В парке было людно. Множество новых разновидностей деревьев, особенно пальм, цветущие кактусы без иголок, в дальнем уголке парка мне встретился старый каштан, которому было, наверно, лет двести. Трое таких, как я, не смогли бы охватить его. Я присел на скамеечку и засмотрелся в небо. Какими мирными, какими безобидными казались звездочки, помигивавшие и дрожащие в невидимых струях атмосферы, защищавшей от них Землю. В первый раз за столько лет я подумал о них – «звездочки». ТАМ никто не отважился бы так сказать, его приняли бы за сумасшедшего. Звездочки, да, конечно, прожорливые звездочки. Вдали над растворившимися в темноте деревьями взвился фейерверк, и я с ослепительной ясностью увидел Арктур, горы огня, над которыми летел, стуча зубами от холода, а иней на аппаратуре охлаждения таял и, красный от ржавчины, стекал по моему комбинезону. Я выхватывал пробы коронососом, вслушиваясь в свист моторов, не спадают ли обороты, потому что секундная авария, перебой обратили бы защитную оболочку, аппаратуру и меня в неуловимое облачко пара. Капля, упавшая на раскаленную плиту, не исчезает так быстро, как испаряется тогда человек.
Каштан уже почти отцвел. Я не любил аромата его цветов, но сейчас он напоминал мне что-то очень далекое, забытое.
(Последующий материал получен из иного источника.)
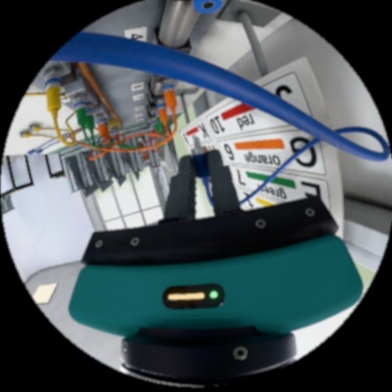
Над кустами все еще переливался блеск бенгальских огней, доносились звуки заглушавших друг друга оркестров, и каждую минуту возвращался, приносимый ветром, дружный вопль участников какого-то зрелища, наверно, американских гор. Мой уголок оставался почти безлюдным.
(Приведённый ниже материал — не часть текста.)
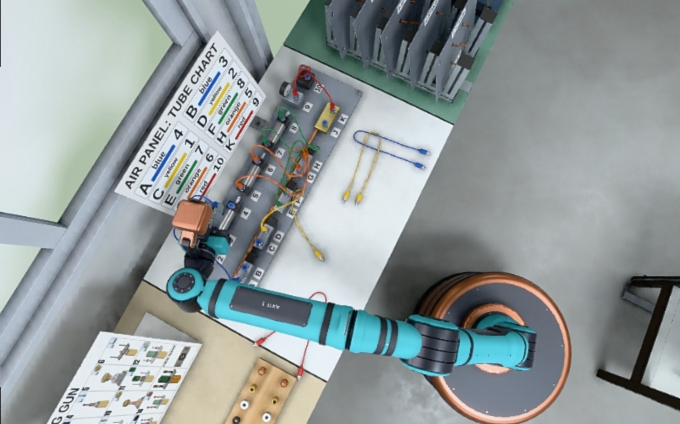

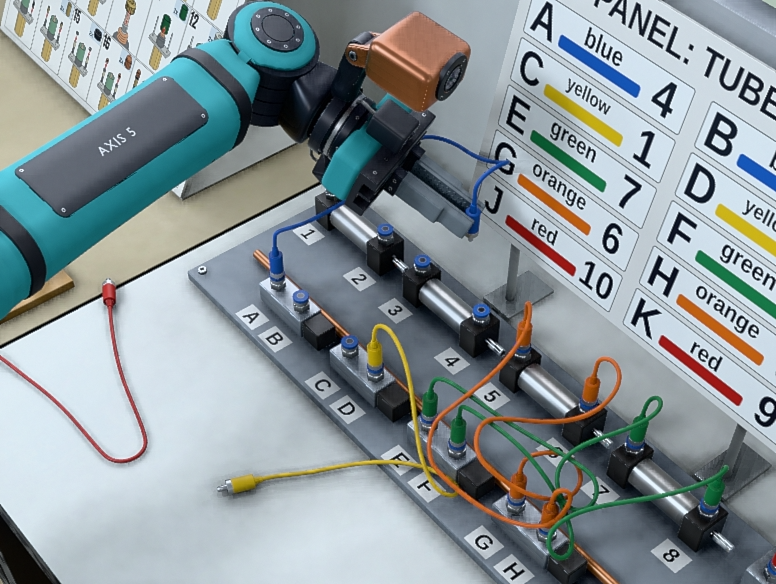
Внезапно из темной аллеи появилась черная высокая фигура. Листья уже казались серыми, и лицо этого человека я увидел лишь тогда, когда он, необычайно медленно, крохотными шажками, почти не отрывая ног от земли, приблизился ко мне и остановился в нескольких шагах. Его руки прятались в каких-то утолщенных раструбах, откуда выходили два тонких стержня, оканчивавшихся черными грушевидными расширениями. Он опирался на них, как человек, необычайно слабый. Он не смотрел на меня, не смотрел ни на что – смех, громкие крики, музыка, взрывы фейерверка, казалось, вообще не существуют для него. Так он постоял с минуту, тяжело дыша, и в свете повторяющихся фейерверков его лицо показалось мне таким древним, словно годы стерли с него всякое выражение, оставив лишь кожу да кости. Когда он уже собрался тронуться дальше, выбросив вперед эти странные груши или протезы, один из них скользнул, я вскочил со скамейки, чтобы поддержать его, но он сам удержался. Он был на голову ниже меня, но все-таки очень высокий для нынешних людей; его блестящие глаза смотрели на меня.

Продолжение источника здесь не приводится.